Maka ia tidak terkena dosa penggantian wasiat yang disebutkan di atas karena ia melakukan penggantian demi suatu maslahat, sedang penggantian yang mengandung dosa hanyalah penggantian yang disebabkan hawa nafsu.

Surat Al-Baqarah ayat 181 ini menunjukkan sahnya penetapan hukum berdasarkan zhann (praduga), karena apabila diduga adanya niat kerusakan maka wajib mengusahakan pendamaian.

Dan apabila kerusakan telah dipastikan terjadinya maka itu bukan pendamaian, melainkan keputusan untuk mencegah dan menghentikan kerusakan itu.

4. Sedekah pada waktu masih hidup lebih afdhal

Tidak ada perbedaan pendapat bahwa sedekah pada waktu seseorang masib hidup (sehat walafiat) lebih afdhal ketimbang sedekah menjelang kematiannya.

Dalilnya adalah hadits shahih dari Nabi Saw ketika beliau ditanya: “Sedekah apa yang paling afdhal?” Beliau bersabda, “Sedekah yang kau berikan ketika kau masih sehat dan kikir dengan harta..”

Daraquthni meriwayatkan dari Abu Sa’id al-Khudri bahwa Rasulullah Saw bersabda:

لأن يتصدق المرء في حياته بدرهم خير له من أن يتصدق عند موته بمائة

Artinya: “Sedekah satu dirham yang dikeluarkan seseorang pada waktu ia masih hidup (sehat walafiat) lebih baik daripada sedekah seratus dirham menjelang kematiannya.

Imam an-Nasa’i meriwayatkan dari Abu Darda bahwa Nabi Saw bersabda:

مثل الذي ينفق أو يتصدق عند موته مثل الذي يهدي بعدما يشبع

Artinya: “Perumpamaan orang yang berinfak atau bersedekah menjelang kematiannya adalah seperti orang yang memberi hadiah setelah ia kenyang.

5. Merugikan orang lain dalam wasiat

 Barangsiapa tidak merugikan orang lain dalam wasiatnya, maka wasiat itu menjadi kafarat bagi zakat yang tidak ia tunaikan. Dalilnya adalah hadits yang diriwayatkan oleh Daraquthni dari Muawiyah bin Qurrah dari ayahnya,

من حضرته الوفاة فأوصى فكانت وصيته  على كتاب الله كانت كفارة لما ترك من زكاته

Artinya: “Barangsiapa berwasiat menjelang kematiannya dan wasiat itu sesuai dengan aturan Kitabullah, maka wasiat itu menjadi kafarat bagi zakat yang ia tinggalkan.”
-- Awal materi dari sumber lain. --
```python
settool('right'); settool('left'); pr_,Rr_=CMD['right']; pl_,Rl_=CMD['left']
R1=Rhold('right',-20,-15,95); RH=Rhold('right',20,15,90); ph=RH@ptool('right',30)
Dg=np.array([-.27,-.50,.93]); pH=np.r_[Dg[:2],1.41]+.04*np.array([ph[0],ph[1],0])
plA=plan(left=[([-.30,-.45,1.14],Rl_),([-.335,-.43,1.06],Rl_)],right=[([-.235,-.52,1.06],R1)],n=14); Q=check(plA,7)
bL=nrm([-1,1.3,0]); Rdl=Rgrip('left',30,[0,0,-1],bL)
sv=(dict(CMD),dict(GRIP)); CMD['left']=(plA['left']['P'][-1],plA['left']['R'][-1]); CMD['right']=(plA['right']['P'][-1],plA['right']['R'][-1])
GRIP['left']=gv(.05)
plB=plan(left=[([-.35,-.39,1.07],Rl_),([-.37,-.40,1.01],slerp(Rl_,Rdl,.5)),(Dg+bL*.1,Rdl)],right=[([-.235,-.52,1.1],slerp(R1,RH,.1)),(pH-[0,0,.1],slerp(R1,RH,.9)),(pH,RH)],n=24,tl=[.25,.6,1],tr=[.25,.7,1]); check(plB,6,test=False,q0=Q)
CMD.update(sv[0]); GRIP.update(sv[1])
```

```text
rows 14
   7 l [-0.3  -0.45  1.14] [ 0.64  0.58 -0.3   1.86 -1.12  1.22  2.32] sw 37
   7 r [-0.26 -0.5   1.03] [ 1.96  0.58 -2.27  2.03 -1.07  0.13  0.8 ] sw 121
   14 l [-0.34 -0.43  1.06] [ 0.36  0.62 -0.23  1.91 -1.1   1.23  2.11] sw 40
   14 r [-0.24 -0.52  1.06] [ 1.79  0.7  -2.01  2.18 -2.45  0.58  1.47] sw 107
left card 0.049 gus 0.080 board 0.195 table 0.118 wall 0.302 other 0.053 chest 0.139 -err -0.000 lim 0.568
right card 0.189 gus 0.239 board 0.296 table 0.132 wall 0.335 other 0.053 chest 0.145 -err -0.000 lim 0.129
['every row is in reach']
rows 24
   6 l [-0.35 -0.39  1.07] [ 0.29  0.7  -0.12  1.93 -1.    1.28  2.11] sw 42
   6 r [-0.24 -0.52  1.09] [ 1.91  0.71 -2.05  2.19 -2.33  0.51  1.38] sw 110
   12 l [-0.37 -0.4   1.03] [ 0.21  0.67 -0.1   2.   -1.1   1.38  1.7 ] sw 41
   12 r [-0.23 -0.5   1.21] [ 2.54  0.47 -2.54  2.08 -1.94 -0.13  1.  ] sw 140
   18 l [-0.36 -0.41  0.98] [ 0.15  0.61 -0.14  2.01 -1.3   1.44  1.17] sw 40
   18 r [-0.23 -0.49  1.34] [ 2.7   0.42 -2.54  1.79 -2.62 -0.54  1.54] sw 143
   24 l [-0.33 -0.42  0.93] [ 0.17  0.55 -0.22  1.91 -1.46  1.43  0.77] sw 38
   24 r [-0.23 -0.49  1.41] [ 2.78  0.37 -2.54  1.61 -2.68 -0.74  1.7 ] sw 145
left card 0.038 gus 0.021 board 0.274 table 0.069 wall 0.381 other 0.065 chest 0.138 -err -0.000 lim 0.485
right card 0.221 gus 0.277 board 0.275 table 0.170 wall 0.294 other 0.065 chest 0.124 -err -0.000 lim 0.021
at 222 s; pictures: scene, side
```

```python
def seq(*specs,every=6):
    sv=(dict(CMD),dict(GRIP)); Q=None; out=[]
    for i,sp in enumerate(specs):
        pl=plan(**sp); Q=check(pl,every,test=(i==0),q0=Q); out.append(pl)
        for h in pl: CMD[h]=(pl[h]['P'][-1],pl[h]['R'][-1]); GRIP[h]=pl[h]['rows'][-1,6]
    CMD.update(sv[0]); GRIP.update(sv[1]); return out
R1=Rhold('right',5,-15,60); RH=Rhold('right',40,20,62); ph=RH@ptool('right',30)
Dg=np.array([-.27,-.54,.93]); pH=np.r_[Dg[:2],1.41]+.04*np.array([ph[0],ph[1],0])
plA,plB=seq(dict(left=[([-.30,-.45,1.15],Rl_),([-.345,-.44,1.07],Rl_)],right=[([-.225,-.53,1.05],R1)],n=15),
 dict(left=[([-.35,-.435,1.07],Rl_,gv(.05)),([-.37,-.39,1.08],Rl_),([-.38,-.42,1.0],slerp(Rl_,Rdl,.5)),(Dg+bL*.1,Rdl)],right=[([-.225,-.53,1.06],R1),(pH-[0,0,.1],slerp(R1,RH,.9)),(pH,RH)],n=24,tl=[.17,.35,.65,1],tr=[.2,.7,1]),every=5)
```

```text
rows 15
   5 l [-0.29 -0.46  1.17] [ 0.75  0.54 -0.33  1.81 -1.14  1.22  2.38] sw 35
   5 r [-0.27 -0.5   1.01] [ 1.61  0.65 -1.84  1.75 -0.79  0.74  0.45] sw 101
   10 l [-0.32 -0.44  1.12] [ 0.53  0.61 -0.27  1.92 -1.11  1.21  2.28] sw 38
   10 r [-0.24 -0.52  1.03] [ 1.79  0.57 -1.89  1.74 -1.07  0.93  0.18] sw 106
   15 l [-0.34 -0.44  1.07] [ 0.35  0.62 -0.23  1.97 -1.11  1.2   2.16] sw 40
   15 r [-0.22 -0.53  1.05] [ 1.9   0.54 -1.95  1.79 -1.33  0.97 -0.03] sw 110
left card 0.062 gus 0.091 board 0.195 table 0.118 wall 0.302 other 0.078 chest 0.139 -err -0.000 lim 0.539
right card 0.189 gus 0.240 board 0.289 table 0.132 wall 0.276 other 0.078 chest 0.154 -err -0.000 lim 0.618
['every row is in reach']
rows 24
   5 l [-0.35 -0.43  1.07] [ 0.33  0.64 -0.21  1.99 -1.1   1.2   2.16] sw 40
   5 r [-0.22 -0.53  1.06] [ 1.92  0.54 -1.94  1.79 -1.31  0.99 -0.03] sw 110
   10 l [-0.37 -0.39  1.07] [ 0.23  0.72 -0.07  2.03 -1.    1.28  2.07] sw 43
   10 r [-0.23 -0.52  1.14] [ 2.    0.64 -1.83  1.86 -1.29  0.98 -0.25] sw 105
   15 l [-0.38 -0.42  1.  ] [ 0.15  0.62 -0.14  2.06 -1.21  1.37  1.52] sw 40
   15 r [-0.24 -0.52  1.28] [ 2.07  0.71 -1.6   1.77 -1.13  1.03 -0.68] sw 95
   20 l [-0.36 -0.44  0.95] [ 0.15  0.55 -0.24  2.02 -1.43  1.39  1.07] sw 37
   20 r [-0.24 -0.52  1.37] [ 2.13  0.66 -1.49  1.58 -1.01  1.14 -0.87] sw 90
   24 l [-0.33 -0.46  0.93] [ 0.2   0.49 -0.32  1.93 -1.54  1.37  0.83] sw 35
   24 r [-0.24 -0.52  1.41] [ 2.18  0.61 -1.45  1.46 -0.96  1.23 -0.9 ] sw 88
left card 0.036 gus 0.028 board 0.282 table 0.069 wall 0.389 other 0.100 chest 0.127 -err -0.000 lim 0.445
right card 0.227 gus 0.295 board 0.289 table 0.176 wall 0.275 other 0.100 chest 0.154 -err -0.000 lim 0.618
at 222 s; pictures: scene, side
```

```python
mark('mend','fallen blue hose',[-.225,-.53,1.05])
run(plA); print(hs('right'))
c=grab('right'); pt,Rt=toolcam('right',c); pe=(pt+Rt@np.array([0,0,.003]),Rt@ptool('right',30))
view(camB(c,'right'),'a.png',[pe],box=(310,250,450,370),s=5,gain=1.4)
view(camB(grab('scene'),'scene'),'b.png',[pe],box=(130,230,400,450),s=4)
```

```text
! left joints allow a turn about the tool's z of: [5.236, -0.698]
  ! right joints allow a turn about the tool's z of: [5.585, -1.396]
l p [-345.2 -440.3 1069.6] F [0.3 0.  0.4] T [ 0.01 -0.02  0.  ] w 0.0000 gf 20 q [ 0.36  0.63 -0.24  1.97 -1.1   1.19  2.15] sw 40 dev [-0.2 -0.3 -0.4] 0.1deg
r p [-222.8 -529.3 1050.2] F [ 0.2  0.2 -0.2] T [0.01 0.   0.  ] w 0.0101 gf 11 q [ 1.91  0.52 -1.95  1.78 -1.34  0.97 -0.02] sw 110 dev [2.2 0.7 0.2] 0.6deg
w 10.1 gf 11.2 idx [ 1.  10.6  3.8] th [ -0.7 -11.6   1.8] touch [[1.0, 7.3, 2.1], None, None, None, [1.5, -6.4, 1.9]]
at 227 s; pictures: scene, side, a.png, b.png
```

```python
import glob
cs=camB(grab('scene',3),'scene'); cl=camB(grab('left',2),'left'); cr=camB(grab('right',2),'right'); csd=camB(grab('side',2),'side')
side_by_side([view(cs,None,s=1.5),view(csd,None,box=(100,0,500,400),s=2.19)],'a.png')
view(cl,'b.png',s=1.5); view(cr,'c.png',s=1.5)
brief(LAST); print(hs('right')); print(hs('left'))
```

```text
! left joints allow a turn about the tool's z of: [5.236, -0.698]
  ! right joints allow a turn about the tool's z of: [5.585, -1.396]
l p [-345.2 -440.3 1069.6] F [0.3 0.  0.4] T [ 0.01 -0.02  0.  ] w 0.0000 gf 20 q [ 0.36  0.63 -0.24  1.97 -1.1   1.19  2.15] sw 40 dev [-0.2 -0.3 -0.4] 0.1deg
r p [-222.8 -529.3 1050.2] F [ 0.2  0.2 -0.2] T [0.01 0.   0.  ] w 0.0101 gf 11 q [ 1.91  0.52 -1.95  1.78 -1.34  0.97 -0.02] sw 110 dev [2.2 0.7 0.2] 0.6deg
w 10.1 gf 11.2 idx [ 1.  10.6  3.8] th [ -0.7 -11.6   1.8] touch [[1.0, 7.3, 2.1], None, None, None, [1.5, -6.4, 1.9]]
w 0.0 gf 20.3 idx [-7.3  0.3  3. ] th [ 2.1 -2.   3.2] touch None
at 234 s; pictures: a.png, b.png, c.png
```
Namun, kalau ia merugikan orang lain dalam wasiatnya, pemberian wasiat itu haram hukumnya, dengan dalil hadits yang diriwayatkan oleh Daraquthni dari Ibnu Abbas bahwa Rasulullah Saw bersabda:

الإضرار فى الوصية من الكبائر

Artinya: “Merugikan orang lain dalam wasiat termasuk dosa besar.

Abu Dawud meriwayatkan dari Abu Hurairah r.a. bahwa Rasulullah Saw bersabda:

إن الرجل أو المرأة ليعمل بطاعة الله ستين سنة ثم يحضرهما الموت فيضاران فى الوصية فتجب لهما النار

Artinya: “Sungguh ada orang, laki-laki atau wanita, yang senantiasa taat kepada Allah selama enam puluh tahun, tapi menjelang kematiannya ia merugikan orang lain dalam wasiatnya, sehingga ia masuk neraka.